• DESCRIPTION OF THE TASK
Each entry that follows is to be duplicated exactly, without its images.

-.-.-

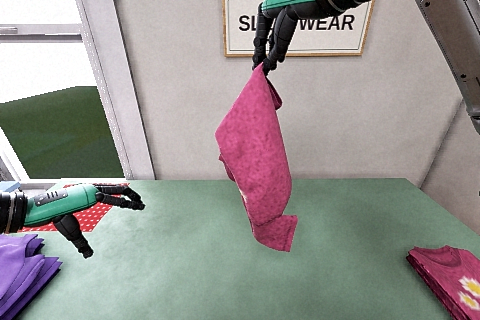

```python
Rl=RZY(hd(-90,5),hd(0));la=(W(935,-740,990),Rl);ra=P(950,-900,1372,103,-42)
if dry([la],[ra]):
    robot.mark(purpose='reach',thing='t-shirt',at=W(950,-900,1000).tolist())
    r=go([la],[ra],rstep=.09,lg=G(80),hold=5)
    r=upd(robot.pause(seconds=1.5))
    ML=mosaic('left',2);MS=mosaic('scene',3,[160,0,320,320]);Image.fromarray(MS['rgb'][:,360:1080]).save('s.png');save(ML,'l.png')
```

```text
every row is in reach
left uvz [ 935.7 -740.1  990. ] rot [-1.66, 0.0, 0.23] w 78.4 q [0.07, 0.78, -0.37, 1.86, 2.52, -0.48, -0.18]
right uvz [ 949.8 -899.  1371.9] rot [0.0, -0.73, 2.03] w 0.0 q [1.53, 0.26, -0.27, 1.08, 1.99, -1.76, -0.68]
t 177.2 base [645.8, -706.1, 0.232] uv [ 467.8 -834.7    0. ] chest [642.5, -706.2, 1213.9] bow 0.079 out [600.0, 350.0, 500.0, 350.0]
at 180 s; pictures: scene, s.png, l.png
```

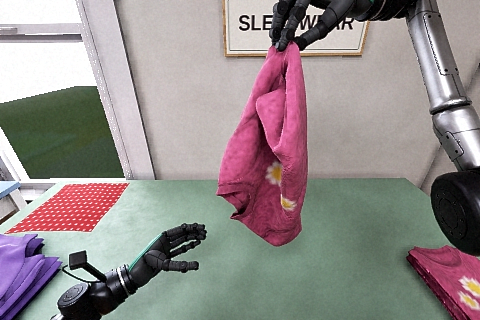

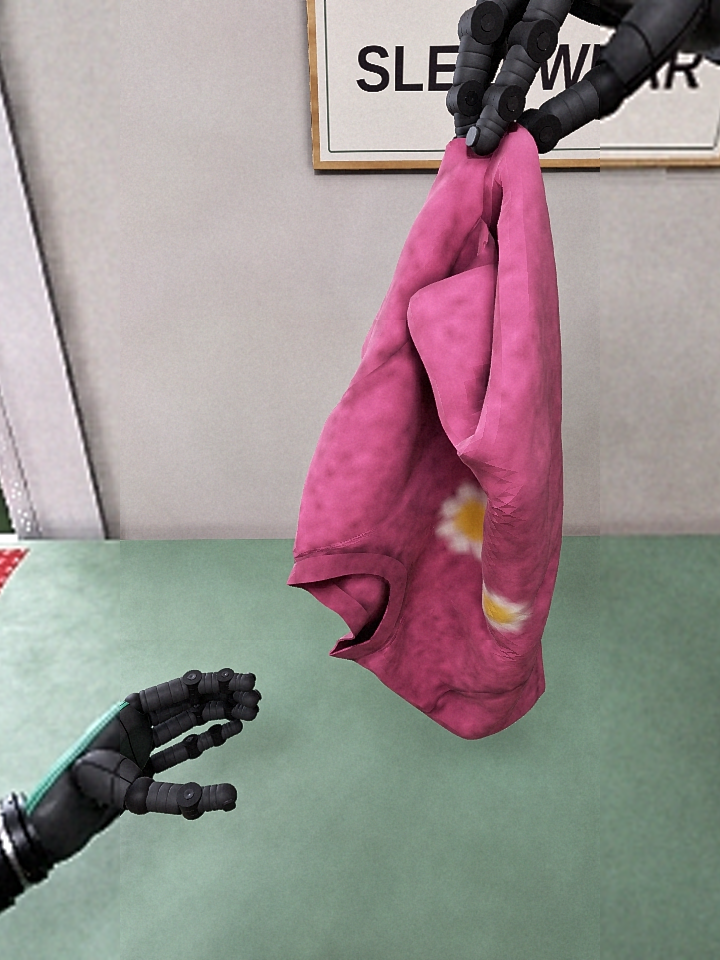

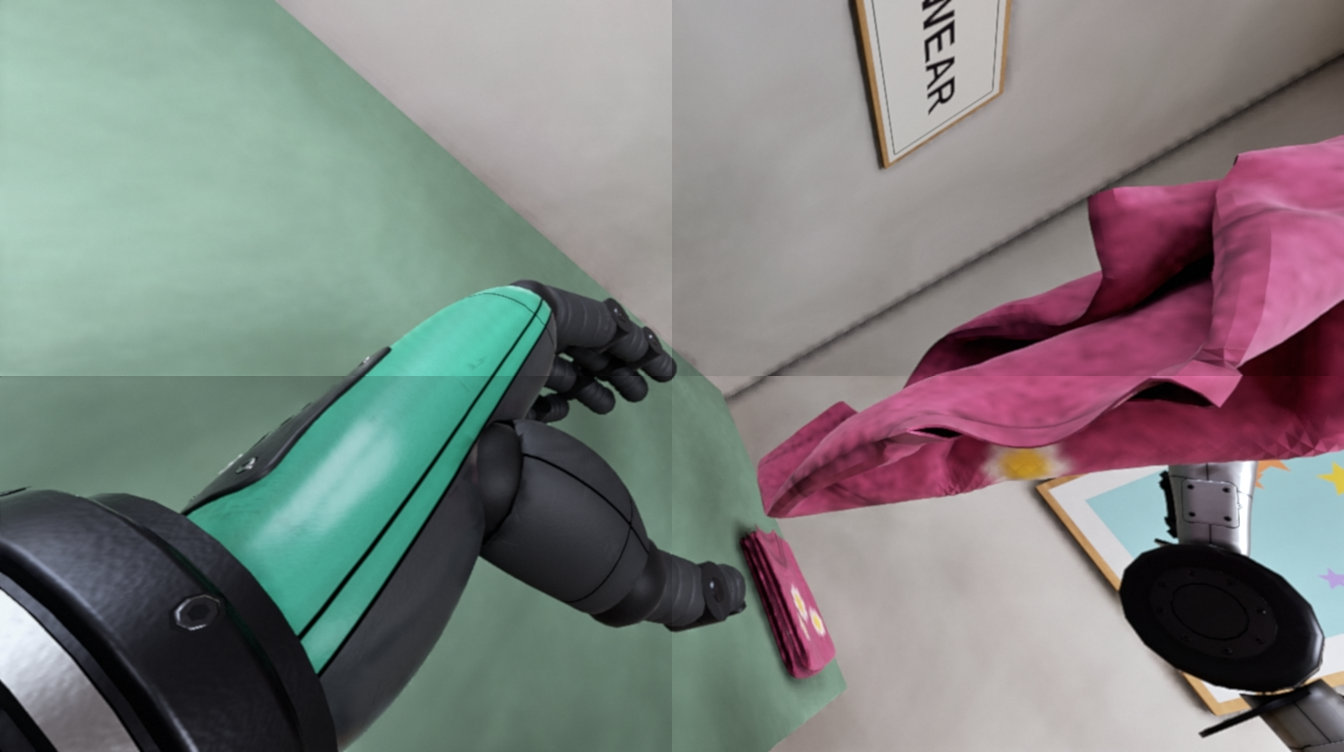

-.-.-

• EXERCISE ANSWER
```python
Rl=RZY(hd(-90,5),hd(0));la=(W(935,-740,990),Rl);ra=P(950,-900,1372,103,-42)
if dry([la],[ra]):
    robot.mark(purpose='reach',thing='t-shirt',at=W(950,-900,1000).tolist())
    r=go([la],[ra],rstep=.09,lg=G(80),hold=5)
    r=upd(robot.pause(seconds=1.5))
    ML=mosaic('left',2);MS=mosaic('scene',3,[160,0,320,320]);Image.fromarray(MS['rgb'][:,360:1080]).save('s.png');save(ML,'l.png')
```

```text
every row is in reach
left uvz [ 935.7 -740.1  990. ] rot [-1.66, 0.0, 0.23] w 78.4 q [0.07, 0.78, -0.37, 1.86, 2.52, -0.48, -0.18]
right uvz [ 949.8 -899.  1371.9] rot [0.0, -0.73, 2.03] w 0.0 q [1.53, 0.26, -0.27, 1.08, 1.99, -1.76, -0.68]
t 177.2 base [645.8, -706.1, 0.232] uv [ 467.8 -834.7    0. ] chest [642.5, -706.2, 1213.9] bow 0.079 out [600.0, 350.0, 500.0, 350.0]
at 180 s; pictures: scene, s.png, l.png
```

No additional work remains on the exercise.